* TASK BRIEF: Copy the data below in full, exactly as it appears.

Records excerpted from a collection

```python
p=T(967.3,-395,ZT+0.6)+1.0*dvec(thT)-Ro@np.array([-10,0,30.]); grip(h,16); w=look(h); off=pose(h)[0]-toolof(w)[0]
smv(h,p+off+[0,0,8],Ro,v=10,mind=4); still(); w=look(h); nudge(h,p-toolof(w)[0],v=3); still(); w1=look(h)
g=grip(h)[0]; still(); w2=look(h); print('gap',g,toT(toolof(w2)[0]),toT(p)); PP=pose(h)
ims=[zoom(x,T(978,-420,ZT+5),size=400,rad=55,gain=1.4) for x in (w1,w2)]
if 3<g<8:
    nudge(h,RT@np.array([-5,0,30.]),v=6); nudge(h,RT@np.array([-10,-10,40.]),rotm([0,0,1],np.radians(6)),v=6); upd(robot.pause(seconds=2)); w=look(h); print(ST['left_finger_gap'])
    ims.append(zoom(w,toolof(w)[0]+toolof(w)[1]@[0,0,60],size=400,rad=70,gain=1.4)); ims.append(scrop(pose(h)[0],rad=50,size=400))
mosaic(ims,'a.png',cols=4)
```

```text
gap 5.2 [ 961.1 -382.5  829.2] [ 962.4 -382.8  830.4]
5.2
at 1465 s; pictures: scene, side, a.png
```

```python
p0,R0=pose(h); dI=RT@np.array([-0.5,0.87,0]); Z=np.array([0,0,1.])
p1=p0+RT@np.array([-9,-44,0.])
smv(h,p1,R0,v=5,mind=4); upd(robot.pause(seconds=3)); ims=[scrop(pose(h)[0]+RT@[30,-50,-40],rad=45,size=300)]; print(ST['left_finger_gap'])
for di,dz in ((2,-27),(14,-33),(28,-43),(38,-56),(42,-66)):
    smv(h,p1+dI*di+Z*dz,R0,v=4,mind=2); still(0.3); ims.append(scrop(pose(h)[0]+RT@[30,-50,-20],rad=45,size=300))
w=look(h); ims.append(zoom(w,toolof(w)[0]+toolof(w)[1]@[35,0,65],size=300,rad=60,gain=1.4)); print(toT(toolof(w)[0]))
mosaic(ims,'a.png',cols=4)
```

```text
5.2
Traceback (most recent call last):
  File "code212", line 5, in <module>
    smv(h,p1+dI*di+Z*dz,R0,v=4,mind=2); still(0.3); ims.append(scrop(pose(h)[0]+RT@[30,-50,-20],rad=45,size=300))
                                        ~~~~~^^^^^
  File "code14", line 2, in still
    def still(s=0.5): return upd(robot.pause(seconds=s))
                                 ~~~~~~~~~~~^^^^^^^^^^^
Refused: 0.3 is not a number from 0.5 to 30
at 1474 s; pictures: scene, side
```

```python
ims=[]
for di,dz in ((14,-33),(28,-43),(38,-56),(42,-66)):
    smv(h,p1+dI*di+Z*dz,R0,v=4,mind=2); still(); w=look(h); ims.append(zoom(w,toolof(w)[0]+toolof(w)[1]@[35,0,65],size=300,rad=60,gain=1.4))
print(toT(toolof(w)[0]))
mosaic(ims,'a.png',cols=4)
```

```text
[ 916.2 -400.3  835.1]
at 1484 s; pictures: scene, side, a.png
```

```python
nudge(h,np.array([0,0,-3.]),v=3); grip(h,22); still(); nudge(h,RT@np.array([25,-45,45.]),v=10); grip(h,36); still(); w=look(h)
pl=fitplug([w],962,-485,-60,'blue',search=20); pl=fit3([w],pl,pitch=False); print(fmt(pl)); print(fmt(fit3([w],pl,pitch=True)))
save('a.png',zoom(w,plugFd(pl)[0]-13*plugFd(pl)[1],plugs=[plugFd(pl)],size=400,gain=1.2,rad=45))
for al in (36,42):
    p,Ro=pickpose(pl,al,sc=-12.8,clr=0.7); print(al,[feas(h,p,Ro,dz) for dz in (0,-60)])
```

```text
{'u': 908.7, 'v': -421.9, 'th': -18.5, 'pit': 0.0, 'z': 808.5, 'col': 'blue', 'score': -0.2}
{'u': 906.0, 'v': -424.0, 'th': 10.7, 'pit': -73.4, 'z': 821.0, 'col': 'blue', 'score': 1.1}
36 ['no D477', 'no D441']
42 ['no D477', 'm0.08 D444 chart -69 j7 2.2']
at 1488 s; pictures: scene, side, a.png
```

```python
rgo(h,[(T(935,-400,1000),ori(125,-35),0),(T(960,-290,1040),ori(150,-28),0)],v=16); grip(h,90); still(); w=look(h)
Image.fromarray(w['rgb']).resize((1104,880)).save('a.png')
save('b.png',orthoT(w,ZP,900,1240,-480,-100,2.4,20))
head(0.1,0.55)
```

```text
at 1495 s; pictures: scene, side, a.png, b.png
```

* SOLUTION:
```python
p=T(967.3,-395,ZT+0.6)+1.0*dvec(thT)-Ro@np.array([-10,0,30.]); grip(h,16); w=look(h); off=pose(h)[0]-toolof(w)[0]
smv(h,p+off+[0,0,8],Ro,v=10,mind=4); still(); w=look(h); nudge(h,p-toolof(w)[0],v=3); still(); w1=look(h)
g=grip(h)[0]; still(); w2=look(h); print('gap',g,toT(toolof(w2)[0]),toT(p)); PP=pose(h)
ims=[zoom(x,T(978,-420,ZT+5),size=400,rad=55,gain=1.4) for x in (w1,w2)]
if 3<g<8:
    nudge(h,RT@np.array([-5,0,30.]),v=6); nudge(h,RT@np.array([-10,-10,40.]),rotm([0,0,1],np.radians(6)),v=6); upd(robot.pause(seconds=2)); w=look(h); print(ST['left_finger_gap'])
    ims.append(zoom(w,toolof(w)[0]+toolof(w)[1]@[0,0,60],size=400,rad=70,gain=1.4)); ims.append(scrop(pose(h)[0],rad=50,size=400))
mosaic(ims,'a.png',cols=4)
```

```text
gap 5.2 [ 961.1 -382.5  829.2] [ 962.4 -382.8  830.4]
5.2
at 1465 s; pictures: scene, side, a.png
```

```python
p0,R0=pose(h); dI=RT@np.array([-0.5,0.87,0]); Z=np.array([0,0,1.])
p1=p0+RT@np.array([-9,-44,0.])
smv(h,p1,R0,v=5,mind=4); upd(robot.pause(seconds=3)); ims=[scrop(pose(h)[0]+RT@[30,-50,-40],rad=45,size=300)]; print(ST['left_finger_gap'])
for di,dz in ((2,-27),(14,-33),(28,-43),(38,-56),(42,-66)):
    smv(h,p1+dI*di+Z*dz,R0,v=4,mind=2); still(0.3); ims.append(scrop(pose(h)[0]+RT@[30,-50,-20],rad=45,size=300))
w=look(h); ims.append(zoom(w,toolof(w)[0]+toolof(w)[1]@[35,0,65],size=300,rad=60,gain=1.4)); print(toT(toolof(w)[0]))
mosaic(ims,'a.png',cols=4)
```

```text
5.2
Traceback (most recent call last):
  File "code212", line 5, in <module>
    smv(h,p1+dI*di+Z*dz,R0,v=4,mind=2); still(0.3); ims.append(scrop(pose(h)[0]+RT@[30,-50,-20],rad=45,size=300))
                                        ~~~~~^^^^^
  File "code14", line 2, in still
    def still(s=0.5): return upd(robot.pause(seconds=s))
                                 ~~~~~~~~~~~^^^^^^^^^^^
Refused: 0.3 is not a number from 0.5 to 30
at 1474 s; pictures: scene, side
```

```python
ims=[]
for di,dz in ((14,-33),(28,-43),(38,-56),(42,-66)):
    smv(h,p1+dI*di+Z*dz,R0,v=4,mind=2); still(); w=look(h); ims.append(zoom(w,toolof(w)[0]+toolof(w)[1]@[35,0,65],size=300,rad=60,gain=1.4))
print(toT(toolof(w)[0]))
mosaic(ims,'a.png',cols=4)
```

```text
[ 916.2 -400.3  835.1]
at 1484 s; pictures: scene, side, a.png
```

```python
nudge(h,np.array([0,0,-3.]),v=3); grip(h,22); still(); nudge(h,RT@np.array([25,-45,45.]),v=10); grip(h,36); still(); w=look(h)
pl=fitplug([w],962,-485,-60,'blue',search=20); pl=fit3([w],pl,pitch=False); print(fmt(pl)); print(fmt(fit3([w],pl,pitch=True)))
save('a.png',zoom(w,plugFd(pl)[0]-13*plugFd(pl)[1],plugs=[plugFd(pl)],size=400,gain=1.2,rad=45))
for al in (36,42):
    p,Ro=pickpose(pl,al,sc=-12.8,clr=0.7); print(al,[feas(h,p,Ro,dz) for dz in (0,-60)])
```

```text
{'u': 908.7, 'v': -421.9, 'th': -18.5, 'pit': 0.0, 'z': 808.5, 'col': 'blue', 'score': -0.2}
{'u': 906.0, 'v': -424.0, 'th': 10.7, 'pit': -73.4, 'z': 821.0, 'col': 'blue', 'score': 1.1}
36 ['no D477', 'no D441']
42 ['no D477', 'm0.08 D444 chart -69 j7 2.2']
at 1488 s; pictures: scene, side, a.png
```

```python
rgo(h,[(T(935,-400,1000),ori(125,-35),0),(T(960,-290,1040),ori(150,-28),0)],v=16); grip(h,90); still(); w=look(h)
Image.fromarray(w['rgb']).resize((1104,880)).save('a.png')
save('b.png',orthoT(w,ZP,900,1240,-480,-100,2.4,20))
head(0.1,0.55)
```

```text
at 1495 s; pictures: scene, side, a.png, b.png
```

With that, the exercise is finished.